Свет остро и неприятно брызгает с потолка прямо в глаза. Мокрая, смятая шляпа Мика, капли дождя на белокурой небритой щетине.
— А ты всё лежишь, Леська? И не стыдно?
— А какого лешего вставать? В доме холодно, как на псарне.
Мик быстро выбирается из своего мокрого коротенького коверкотика с жалким жёваным поясочком и вешает их на крючок.
И снова, когда вот так неожиданно появляется Мик, странно видеть эту высокую фигуру в коротеньких цивильных брючках с пузырями на коленях, в пиджачке с короткими рукавами. И сразу заметно, что лицо вытянулось ещё сильнее и стало, как у арестантов, серым, исчезла нежная розовость светлого блондина, которой так завидовали девушки. А серые большие глаза — болезненно-блестящие, напряжённо-глубокие.

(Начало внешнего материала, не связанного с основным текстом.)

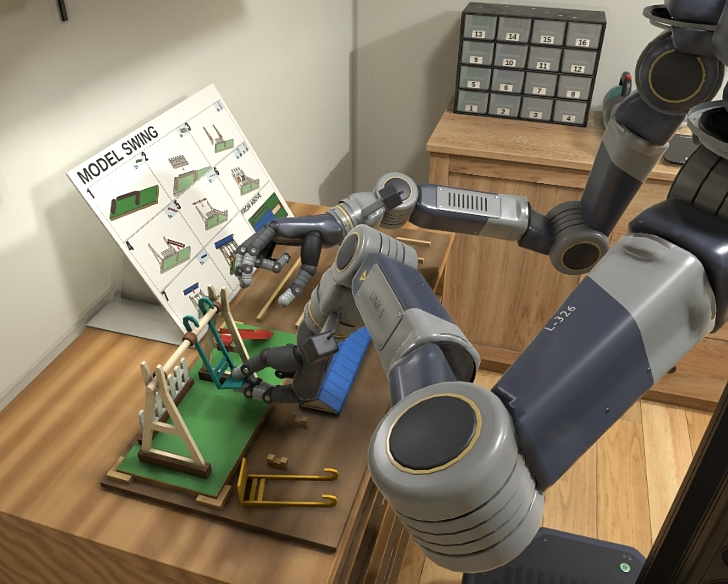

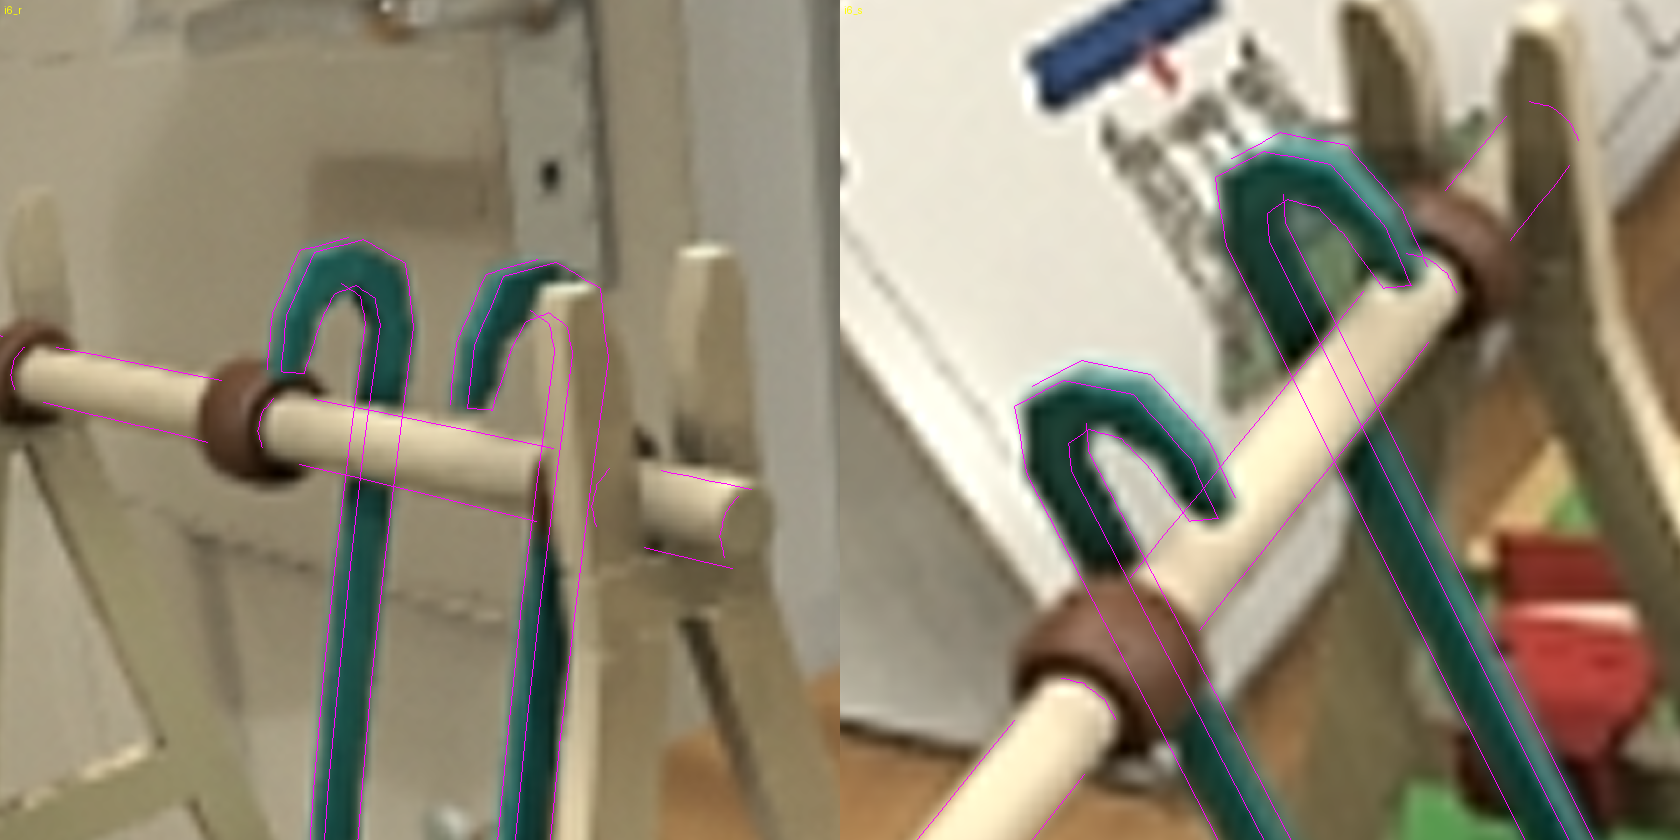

Леся равнодушно, тупо следит за движениями Мика из-под воротника шубки, которой она укрылась. Копна спутанных волос сбилась на плечо, пряди упали на лоб. Глубокие сине-фиолетовые глаза прищурены, пухлая нижняя губа брезгливо подпёрла верхнюю и переломила губы вниз.
— Вставай, Леська! Пойдём ужинать.
— Урвал где-нибудь денег, что ли?
Мик, испугавшись, прекращает вытирать полотенцем лицо и поворачивается к кровати.
— Как? У тебя же оставалось десять франков?
— Ага! Лопнули! Припёрлась прачка да как начала тут вопить, вот я и вынуждена была заткнуть ей пасть этой бумажкой. А у тебя ничего?
— Тридцать пять сантимов.
Леся закидывает руки за голову и зевает.
— Плевать. Присупонь живот.
Мик расставляет ноги и опускает голову. Ага, значит, начинает шарить в мозгу, вытаскивая какой-нибудь из сотни своих химерических проектов. Странное дело! Чем сильнее обостряется нужда, тем менее практичны его проекты. Вот сейчас непременно начнёт говорить об «Ателье Счастья».
Мик снова озабоченно и недоуменно встряхивает головой, хмыкает и смотрит в пол.
— Скверное дело! Надо, очевидно, искать деньги.